Nuclear power is one of the most climate-friendly forms of electricity generation and is comparable to or better than wind power and hydropower in this respect. With their total generation of 5,600 terawatt hours of electricity (5,600 billion kWh), German nuclear power plants have prevented the emission of around 5.6 billion tonnes of CO₂ avoided, corresponding to the current greenhouse gas emissions of all sectors (energy, transport, buildings, industry, agriculture) of seven and a half years.

Accordingly, nuclear energy is an important component of climate policy in many countries in order to achieve the goals of reducing greenhouse gas emissions. The major contribution of nuclear power plants to security of supply and their simple and easy integration into the power generation system, for example in place of emission-intensive coal-fired power plants, also plays a role here. These characteristics also have a positive impact on the economic efficiency of electricity supply as a whole and facilitate the transformation to a low-emission electricity supply.

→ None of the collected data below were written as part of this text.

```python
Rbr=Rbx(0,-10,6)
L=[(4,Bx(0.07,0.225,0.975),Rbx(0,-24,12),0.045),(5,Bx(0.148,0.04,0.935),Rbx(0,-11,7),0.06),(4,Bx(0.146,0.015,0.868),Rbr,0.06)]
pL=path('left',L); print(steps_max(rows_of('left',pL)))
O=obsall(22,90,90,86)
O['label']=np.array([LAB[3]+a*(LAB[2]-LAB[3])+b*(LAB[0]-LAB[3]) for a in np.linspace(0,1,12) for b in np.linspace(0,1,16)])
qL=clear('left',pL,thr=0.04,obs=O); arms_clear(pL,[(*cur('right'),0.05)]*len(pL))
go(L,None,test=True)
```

A new development is the utilisation of waste heat from nuclear power plants for processes to remove CO2 directly from the atmosphere (Direct Air Capture). A pilot plant for DAC is currently being planned in connection with the Sizewell C nuclear power plant in the UK, which is about to start construction. If the pilot plant concept proves successful, an industrial-scale plant could be built to capture 1.5 million tonnes of CO2 per year from the atmosphere, which could either be stored permanently underground - for example in depleted natural gas fields - or used to produce synthetic methane gas or synfuel for aircraft, ships, large machines, trucks or cars. A nuclear power plant with a DAC plant that utilises the waste heat would be a CO2 sink. In principle, the technology could be applied to any nuclear power plant with a light water reactor, including existing plants. DAC thus represents the second easily scalable application for the waste heat from light water reactors alongside seawater desalination, which is characterised by a relatively low temperature level. In most applications of seawater desalination with nuclear energy, however, this is used exclusively or predominantly for the power plants' own requirements.

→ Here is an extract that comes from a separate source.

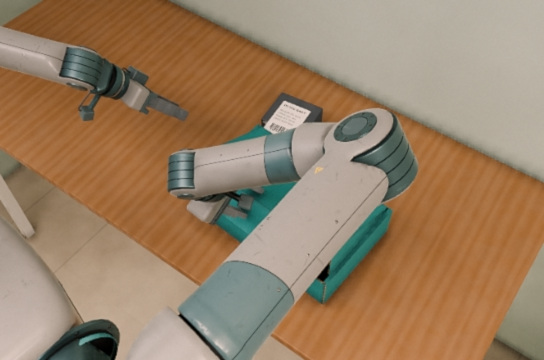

Nuclear power is best suited for the so-called deep decarbonisation of electricity generation, i.e. for achieving an average CO2 intensity of well below 100 grams per kilowatt hour for the entire electricity generation system. The figure above shows the result of a cost-optimising analysis for the entire electricity generation system as a function of a target value for CO2 intensity. The example was calculated for the ISO-New England power grid, but is transferable to comparable climate regions without large hydropower potential. The scenario shown is RN&S&LWR (gas power, photovoltaics, wind power, pumped storage and battery storage, nuclear power).

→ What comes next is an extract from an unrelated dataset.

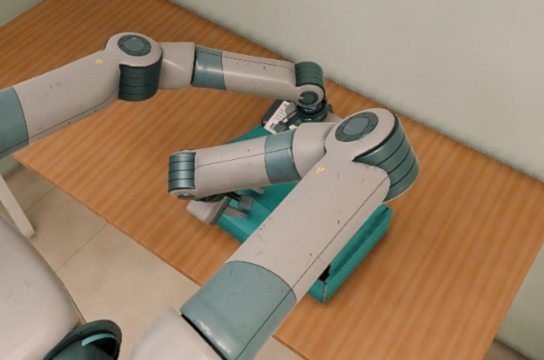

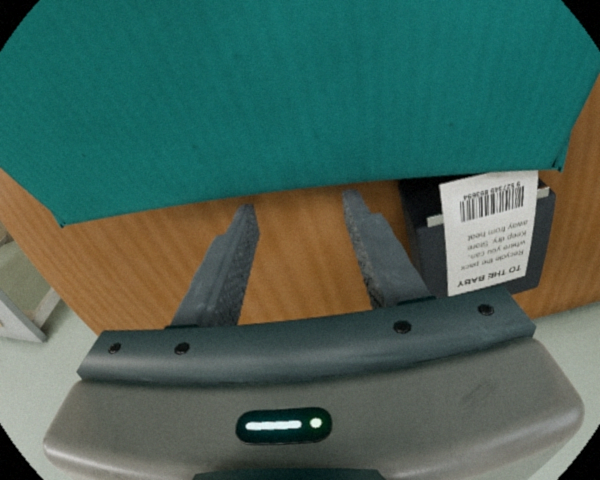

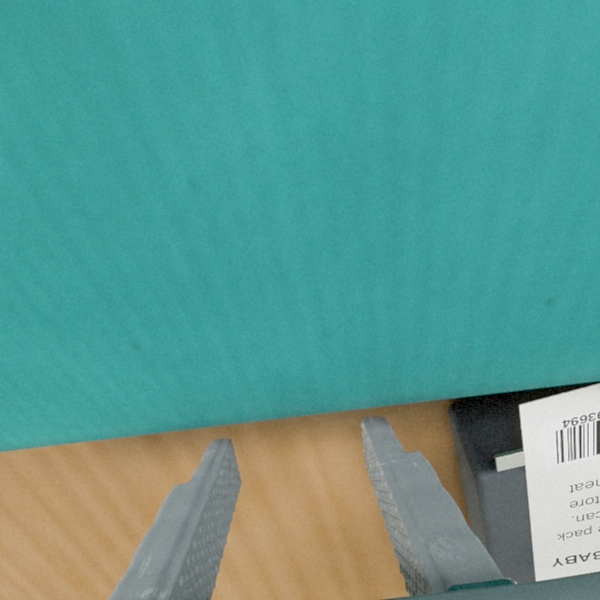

The Futures énergétiques 2050 (2021) report by the French electricity grid operator RTE looks at the situation from a different perspective: it examines the scenario of phasing out nuclear energy in France by 2035. In terms of CO2 intensity, the result is that CO2 emissions will increase by 56 million tonnes of CO2 per year even with a strong expansion of renewable energies. This would correspond to an increase in CO2 intensity of around 100 g/kWh from approx. 50 g/kWh to 150 g/kWh.

In the German case, too, there are indications from practice that a deep decarbonisation of electricity generation cannot be achieved with renewable energies alone. For example, even with a very high share of renewable energies in daytime electricity generation of around 80 per cent, as can often be observed in summer, and despite electricity imports, the CO2 intensity fluctuates between 200 and 300 g/kWh.